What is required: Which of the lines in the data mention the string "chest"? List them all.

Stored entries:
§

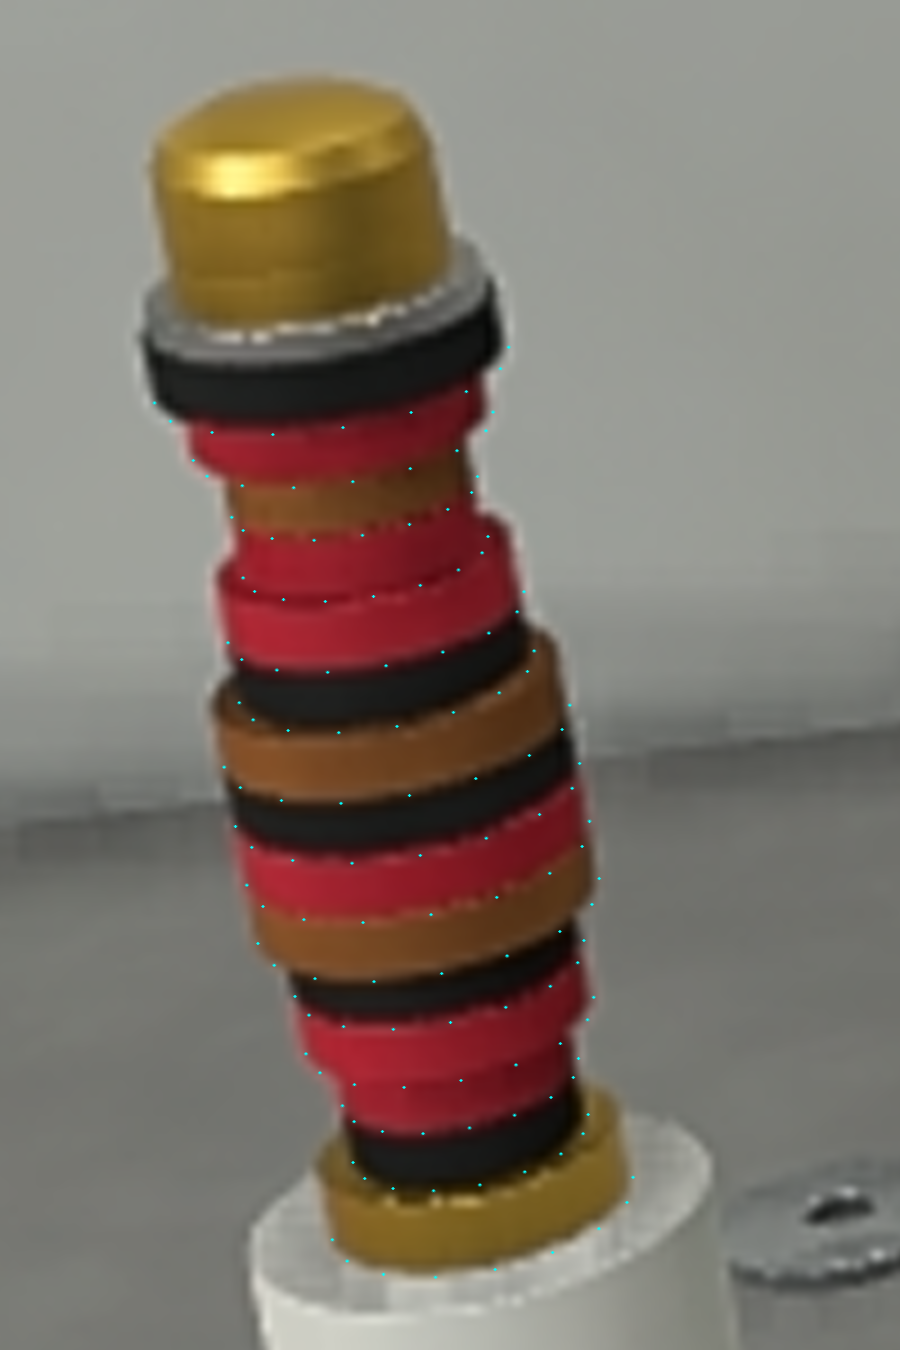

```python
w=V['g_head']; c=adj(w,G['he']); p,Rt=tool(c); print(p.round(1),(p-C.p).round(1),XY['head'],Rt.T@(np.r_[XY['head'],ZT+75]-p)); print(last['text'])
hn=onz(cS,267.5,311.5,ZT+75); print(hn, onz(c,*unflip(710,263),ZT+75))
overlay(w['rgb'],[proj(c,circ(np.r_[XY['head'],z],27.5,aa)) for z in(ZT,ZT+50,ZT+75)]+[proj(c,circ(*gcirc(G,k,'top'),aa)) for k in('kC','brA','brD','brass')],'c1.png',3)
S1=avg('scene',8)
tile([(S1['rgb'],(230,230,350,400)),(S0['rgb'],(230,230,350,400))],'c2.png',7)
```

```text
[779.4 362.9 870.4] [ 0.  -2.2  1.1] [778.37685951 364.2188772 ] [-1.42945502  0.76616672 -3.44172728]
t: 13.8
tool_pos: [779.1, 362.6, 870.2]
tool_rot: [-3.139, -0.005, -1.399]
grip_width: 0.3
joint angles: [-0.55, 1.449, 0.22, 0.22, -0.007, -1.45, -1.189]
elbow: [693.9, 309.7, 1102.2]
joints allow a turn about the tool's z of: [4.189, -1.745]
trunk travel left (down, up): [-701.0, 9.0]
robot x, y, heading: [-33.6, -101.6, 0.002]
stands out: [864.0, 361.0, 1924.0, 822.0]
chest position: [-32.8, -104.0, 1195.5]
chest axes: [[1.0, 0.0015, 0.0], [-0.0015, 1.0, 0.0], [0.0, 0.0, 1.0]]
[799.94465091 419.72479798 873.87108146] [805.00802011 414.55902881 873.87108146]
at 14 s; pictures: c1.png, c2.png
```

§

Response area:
chest position: [-32.8, -104.0, 1195.5]
chest axes: [[1.0, 0.0015, 0.0], [-0.0015, 1.0, 0.0], [0.0, 0.0, 1.0]]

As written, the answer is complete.